Wracając ostatnim autobusem, Wojtek pogrążył się w myślach.
— Ojej, dzień dobry! — usłyszał obok miły głos.
— To pani? — zdziwił się. — Skąd pani tutaj?
Obok siedziała ta sama sprzedawczyni, która pomogła mu wybrać zabawki.
— Wracam do domu, do Kowalewa. Pracuję w mieście, ale mieszkam na wsi z babcią — wyjaśniła.
— Nie może być! Więc jesteśmy ziomkami! — roześmiał się. — Ja też z Kowalewa.
— Nazywam się Ania — uśmiechnęła się.
— Wojtek.
— Twojej siostrzenicy podobały się prezenty?
— Tak — westchnął ciężko.
Z bezsilności opowiedział nieznajomej całą sytuację.
— No tak… Ta biurokracja. Zawsze mnie to wkurzało. Papierki decydują, a nie serce — oburzyła się.

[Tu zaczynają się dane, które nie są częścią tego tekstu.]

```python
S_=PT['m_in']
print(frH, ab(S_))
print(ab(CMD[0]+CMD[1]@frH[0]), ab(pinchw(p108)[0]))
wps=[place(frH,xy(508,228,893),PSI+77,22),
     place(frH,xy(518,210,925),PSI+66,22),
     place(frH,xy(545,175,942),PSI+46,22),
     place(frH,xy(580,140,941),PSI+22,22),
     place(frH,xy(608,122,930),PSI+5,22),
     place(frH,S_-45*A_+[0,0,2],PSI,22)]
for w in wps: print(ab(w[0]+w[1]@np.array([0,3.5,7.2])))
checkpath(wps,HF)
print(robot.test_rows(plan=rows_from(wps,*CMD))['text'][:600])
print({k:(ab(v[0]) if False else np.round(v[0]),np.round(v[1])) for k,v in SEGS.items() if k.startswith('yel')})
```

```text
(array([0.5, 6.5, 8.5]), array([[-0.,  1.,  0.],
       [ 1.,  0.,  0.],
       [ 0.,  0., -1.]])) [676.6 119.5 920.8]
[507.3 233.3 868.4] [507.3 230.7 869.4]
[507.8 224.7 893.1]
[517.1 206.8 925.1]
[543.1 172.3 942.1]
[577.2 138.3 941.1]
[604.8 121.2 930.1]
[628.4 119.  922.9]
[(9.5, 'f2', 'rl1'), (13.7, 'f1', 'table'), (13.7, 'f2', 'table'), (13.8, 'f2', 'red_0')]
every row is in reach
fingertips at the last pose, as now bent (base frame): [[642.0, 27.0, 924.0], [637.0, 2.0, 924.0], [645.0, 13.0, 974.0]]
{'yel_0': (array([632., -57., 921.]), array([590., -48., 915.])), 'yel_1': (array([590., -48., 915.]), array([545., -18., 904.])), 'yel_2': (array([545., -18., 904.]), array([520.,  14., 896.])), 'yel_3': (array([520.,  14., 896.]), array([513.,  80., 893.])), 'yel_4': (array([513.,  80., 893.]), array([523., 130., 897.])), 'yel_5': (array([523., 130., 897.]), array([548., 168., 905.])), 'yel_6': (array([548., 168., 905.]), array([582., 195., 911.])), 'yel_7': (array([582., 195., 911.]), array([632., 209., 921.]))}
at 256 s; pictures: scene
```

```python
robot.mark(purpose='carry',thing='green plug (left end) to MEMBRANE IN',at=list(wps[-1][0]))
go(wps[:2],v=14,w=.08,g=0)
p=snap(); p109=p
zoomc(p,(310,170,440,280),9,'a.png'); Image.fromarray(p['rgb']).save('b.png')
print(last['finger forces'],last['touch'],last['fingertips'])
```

— Aniu, przypomniałem sobie! Jesteś wnuczką babci Hani, prawda?
— Tak — uśmiechnęła się. — Ale ja pana nie pamiętam.
— Byłaś mała, gdy wyjeżdżałemWojtek i Ania stanęli razem przed ołtarzem miesiąc później, a mała Justynka trzymała ich za ręce, szczęśliwa, iż wreszcie ma prawdziwą rodzinę.